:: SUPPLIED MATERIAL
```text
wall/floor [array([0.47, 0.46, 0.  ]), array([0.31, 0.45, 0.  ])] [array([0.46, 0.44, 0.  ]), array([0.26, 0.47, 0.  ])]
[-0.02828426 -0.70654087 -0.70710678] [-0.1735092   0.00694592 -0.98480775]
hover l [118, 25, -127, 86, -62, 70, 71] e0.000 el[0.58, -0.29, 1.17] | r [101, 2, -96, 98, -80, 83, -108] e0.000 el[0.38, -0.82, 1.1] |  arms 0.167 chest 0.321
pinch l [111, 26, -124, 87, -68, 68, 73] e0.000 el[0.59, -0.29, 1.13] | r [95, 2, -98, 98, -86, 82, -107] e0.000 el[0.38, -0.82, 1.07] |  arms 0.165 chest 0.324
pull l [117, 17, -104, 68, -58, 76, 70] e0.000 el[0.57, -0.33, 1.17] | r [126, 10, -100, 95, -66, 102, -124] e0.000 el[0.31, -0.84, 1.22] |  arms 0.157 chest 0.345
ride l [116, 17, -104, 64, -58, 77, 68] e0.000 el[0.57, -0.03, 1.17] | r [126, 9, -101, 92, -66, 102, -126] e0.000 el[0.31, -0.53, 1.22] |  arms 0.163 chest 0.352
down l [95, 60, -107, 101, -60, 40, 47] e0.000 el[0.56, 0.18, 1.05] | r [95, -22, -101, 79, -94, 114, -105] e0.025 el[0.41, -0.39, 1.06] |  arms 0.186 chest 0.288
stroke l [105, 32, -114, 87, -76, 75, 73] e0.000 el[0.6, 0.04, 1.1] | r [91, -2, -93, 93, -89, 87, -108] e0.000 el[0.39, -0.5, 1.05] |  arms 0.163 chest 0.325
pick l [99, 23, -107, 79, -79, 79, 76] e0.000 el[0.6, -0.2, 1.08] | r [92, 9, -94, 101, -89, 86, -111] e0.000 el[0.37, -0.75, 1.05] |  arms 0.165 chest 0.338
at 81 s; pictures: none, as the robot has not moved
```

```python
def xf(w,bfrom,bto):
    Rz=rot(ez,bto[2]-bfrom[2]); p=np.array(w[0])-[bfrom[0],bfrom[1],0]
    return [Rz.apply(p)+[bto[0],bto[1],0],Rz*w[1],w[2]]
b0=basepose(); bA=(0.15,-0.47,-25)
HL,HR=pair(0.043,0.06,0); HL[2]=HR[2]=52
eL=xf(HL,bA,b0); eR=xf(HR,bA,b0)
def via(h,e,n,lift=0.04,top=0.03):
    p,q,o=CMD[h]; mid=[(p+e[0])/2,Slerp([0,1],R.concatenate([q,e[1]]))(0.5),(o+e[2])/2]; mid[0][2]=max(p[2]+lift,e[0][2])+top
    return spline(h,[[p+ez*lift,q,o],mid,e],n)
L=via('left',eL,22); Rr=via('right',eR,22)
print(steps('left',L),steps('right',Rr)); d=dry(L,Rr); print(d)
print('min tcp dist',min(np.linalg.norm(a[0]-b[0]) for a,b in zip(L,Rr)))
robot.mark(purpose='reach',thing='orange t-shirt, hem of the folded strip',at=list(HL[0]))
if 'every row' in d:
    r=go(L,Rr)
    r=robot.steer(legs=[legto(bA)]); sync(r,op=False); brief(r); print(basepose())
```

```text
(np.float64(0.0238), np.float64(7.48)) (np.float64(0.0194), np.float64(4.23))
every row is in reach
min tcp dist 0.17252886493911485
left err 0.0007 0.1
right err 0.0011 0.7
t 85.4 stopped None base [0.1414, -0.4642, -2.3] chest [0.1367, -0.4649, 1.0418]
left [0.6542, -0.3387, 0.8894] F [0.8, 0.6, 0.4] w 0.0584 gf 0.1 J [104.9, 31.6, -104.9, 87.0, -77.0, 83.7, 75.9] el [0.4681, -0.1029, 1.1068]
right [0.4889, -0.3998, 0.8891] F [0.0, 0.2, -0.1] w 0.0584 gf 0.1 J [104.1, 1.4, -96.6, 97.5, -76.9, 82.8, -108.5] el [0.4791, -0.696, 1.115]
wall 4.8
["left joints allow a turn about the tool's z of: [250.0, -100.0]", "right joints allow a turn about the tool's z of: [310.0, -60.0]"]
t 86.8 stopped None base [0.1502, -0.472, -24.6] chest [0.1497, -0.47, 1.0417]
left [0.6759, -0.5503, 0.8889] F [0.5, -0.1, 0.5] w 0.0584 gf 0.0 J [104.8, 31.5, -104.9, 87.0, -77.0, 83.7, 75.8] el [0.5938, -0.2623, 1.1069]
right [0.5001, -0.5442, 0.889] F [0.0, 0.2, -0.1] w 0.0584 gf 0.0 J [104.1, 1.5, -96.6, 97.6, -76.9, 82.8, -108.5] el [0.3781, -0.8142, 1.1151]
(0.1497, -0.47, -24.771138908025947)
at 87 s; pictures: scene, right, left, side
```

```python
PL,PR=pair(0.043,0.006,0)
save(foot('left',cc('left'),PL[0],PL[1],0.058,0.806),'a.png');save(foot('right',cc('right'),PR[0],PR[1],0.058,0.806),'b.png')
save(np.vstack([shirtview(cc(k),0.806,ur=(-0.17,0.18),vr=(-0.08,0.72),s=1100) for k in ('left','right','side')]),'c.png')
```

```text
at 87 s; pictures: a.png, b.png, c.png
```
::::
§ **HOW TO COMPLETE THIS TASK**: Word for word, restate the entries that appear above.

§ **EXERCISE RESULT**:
```text
wall/floor [array([0.47, 0.46, 0.  ]), array([0.31, 0.45, 0.  ])] [array([0.46, 0.44, 0.  ]), array([0.26, 0.47, 0.  ])]
[-0.02828426 -0.70654087 -0.70710678] [-0.1735092   0.00694592 -0.98480775]
hover l [118, 25, -127, 86, -62, 70, 71] e0.000 el[0.58, -0.29, 1.17] | r [101, 2, -96, 98, -80, 83, -108] e0.000 el[0.38, -0.82, 1.1] |  arms 0.167 chest 0.321
pinch l [111, 26, -124, 87, -68, 68, 73] e0.000 el[0.59, -0.29, 1.13] | r [95, 2, -98, 98, -86, 82, -107] e0.000 el[0.38, -0.82, 1.07] |  arms 0.165 chest 0.324
pull l [117, 17, -104, 68, -58, 76, 70] e0.000 el[0.57, -0.33, 1.17] | r [126, 10, -100, 95, -66, 102, -124] e0.000 el[0.31, -0.84, 1.22] |  arms 0.157 chest 0.345
ride l [116, 17, -104, 64, -58, 77, 68] e0.000 el[0.57, -0.03, 1.17] | r [126, 9, -101, 92, -66, 102, -126] e0.000 el[0.31, -0.53, 1.22] |  arms 0.163 chest 0.352
down l [95, 60, -107, 101, -60, 40, 47] e0.000 el[0.56, 0.18, 1.05] | r [95, -22, -101, 79, -94, 114, -105] e0.025 el[0.41, -0.39, 1.06] |  arms 0.186 chest 0.288
stroke l [105, 32, -114, 87, -76, 75, 73] e0.000 el[0.6, 0.04, 1.1] | r [91, -2, -93, 93, -89, 87, -108] e0.000 el[0.39, -0.5, 1.05] |  arms 0.163 chest 0.325
pick l [99, 23, -107, 79, -79, 79, 76] e0.000 el[0.6, -0.2, 1.08] | r [92, 9, -94, 101, -89, 86, -111] e0.000 el[0.37, -0.75, 1.05] |  arms 0.165 chest 0.338
at 81 s; pictures: none, as the robot has not moved
```

```python
def xf(w,bfrom,bto):
    Rz=rot(ez,bto[2]-bfrom[2]); p=np.array(w[0])-[bfrom[0],bfrom[1],0]
    return [Rz.apply(p)+[bto[0],bto[1],0],Rz*w[1],w[2]]
b0=basepose(); bA=(0.15,-0.47,-25)
HL,HR=pair(0.043,0.06,0); HL[2]=HR[2]=52
eL=xf(HL,bA,b0); eR=xf(HR,bA,b0)
def via(h,e,n,lift=0.04,top=0.03):
    p,q,o=CMD[h]; mid=[(p+e[0])/2,Slerp([0,1],R.concatenate([q,e[1]]))(0.5),(o+e[2])/2]; mid[0][2]=max(p[2]+lift,e[0][2])+top
    return spline(h,[[p+ez*lift,q,o],mid,e],n)
L=via('left',eL,22); Rr=via('right',eR,22)
print(steps('left',L),steps('right',Rr)); d=dry(L,Rr); print(d)
print('min tcp dist',min(np.linalg.norm(a[0]-b[0]) for a,b in zip(L,Rr)))
robot.mark(purpose='reach',thing='orange t-shirt, hem of the folded strip',at=list(HL[0]))
if 'every row' in d:
    r=go(L,Rr)
    r=robot.steer(legs=[legto(bA)]); sync(r,op=False); brief(r); print(basepose())
```

```text
(np.float64(0.0238), np.float64(7.48)) (np.float64(0.0194), np.float64(4.23))
every row is in reach
min tcp dist 0.17252886493911485
left err 0.0007 0.1
right err 0.0011 0.7
t 85.4 stopped None base [0.1414, -0.4642, -2.3] chest [0.1367, -0.4649, 1.0418]
left [0.6542, -0.3387, 0.8894] F [0.8, 0.6, 0.4] w 0.0584 gf 0.1 J [104.9, 31.6, -104.9, 87.0, -77.0, 83.7, 75.9] el [0.4681, -0.1029, 1.1068]
right [0.4889, -0.3998, 0.8891] F [0.0, 0.2, -0.1] w 0.0584 gf 0.1 J [104.1, 1.4, -96.6, 97.5, -76.9, 82.8, -108.5] el [0.4791, -0.696, 1.115]
wall 4.8
["left joints allow a turn about the tool's z of: [250.0, -100.0]", "right joints allow a turn about the tool's z of: [310.0, -60.0]"]
t 86.8 stopped None base [0.1502, -0.472, -24.6] chest [0.1497, -0.47, 1.0417]
left [0.6759, -0.5503, 0.8889] F [0.5, -0.1, 0.5] w 0.0584 gf 0.0 J [104.8, 31.5, -104.9, 87.0, -77.0, 83.7, 75.8] el [0.5938, -0.2623, 1.1069]
right [0.5001, -0.5442, 0.889] F [0.0, 0.2, -0.1] w 0.0584 gf 0.0 J [104.1, 1.5, -96.6, 97.6, -76.9, 82.8, -108.5] el [0.3781, -0.8142, 1.1151]
(0.1497, -0.47, -24.771138908025947)
at 87 s; pictures: scene, right, left, side
```

```python
PL,PR=pair(0.043,0.006,0)
save(foot('left',cc('left'),PL[0],PL[1],0.058,0.806),'a.png');save(foot('right',cc('right'),PR[0],PR[1],0.058,0.806),'b.png')
save(np.vstack([shirtview(cc(k),0.806,ur=(-0.17,0.18),vr=(-0.08,0.72),s=1100) for k in ('left','right','side')]),'c.png')
```

```text
at 87 s; pictures: a.png, b.png, c.png
```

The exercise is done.